Agree - I get very sceptical when someone presents "just the facts". Facts can easily be presented in a way that distorts reality and paints a false narrative. Similar to the age-old issue of correlation vs causation, facts can be presented in a way that implies a narrative, without even needing to spell it out.
(disclaimer - I haven't watched Ballmer's video, I'm just commenting in general about "facts")
Are you disputing something he's saying in this video? It's all just statements of facts, he's not sharing opinions beyond "there's a debt problem" and "we should support veterans".
It's statements of selective facts. He ignores all the tax loopholes people like him get. He focuses just on federal income tax (what rich people pay) and ignores (mostly) payroll tax, sales tax, gas tax, etc, which regular people pay.
He focuses on what the top 1% pay in regard of federal income taxes, and the listener is supposed to ignore that having such a concentration of wealth is crippling to most people (and tax income in general).
Also, he seems to focus highly on SS and Medicaid, which means he's leading the listener in identifying those as what to cut. When he mentions military spending, he minimizes it and hand waves it off as necessary (MS gets a lot of money from military contracts). He neglects to mention that SS tax is hard capped at around $168K or so and he pays relatively nothing into that system.

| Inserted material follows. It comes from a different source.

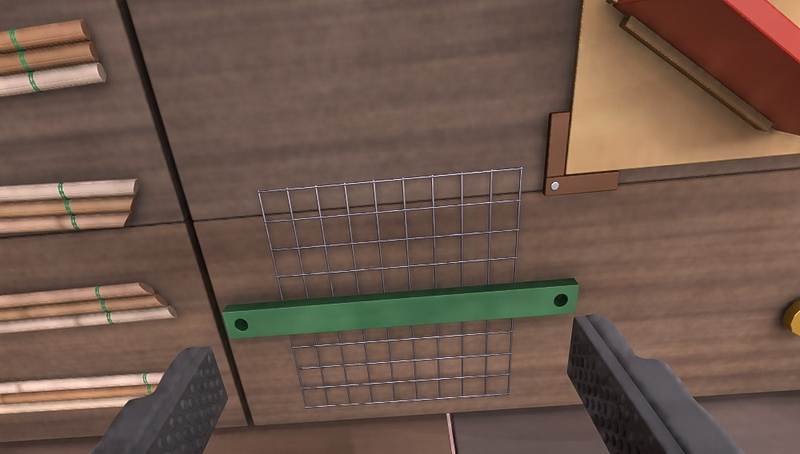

He doesn't mention tariffs, which would go a long way to fund government. The US government was completely funded by tariffs for quite a long time. Assigning a tariff on, say offshore labor, would fund a lot of government, but it would make Ballmer's portfolio not grow as fast, etc, because MS would have to pay more for offshore talent.
It's largely a propaganda piece trying to lead the listener into agreeing to cut SS and Medicaid, which of course would be even more devastating to anyone not in the top 1 or 2%.
In this simulation you have to make choices to bring debt to 100% of GDP by 2034. For the most part you learn that discretionary spending is largely irrelevant though has modest room for improvement in military/federal employee benefits, payroll tax rate needs to go up and probably apply to all income, most of the TCJA needs to expire, and Medicare needs to be more efficient. Which all hit politically important constituencies in different ways so nothing will get done. Obama should have done the deal with Boehner and there would have been fewer hard choices to make!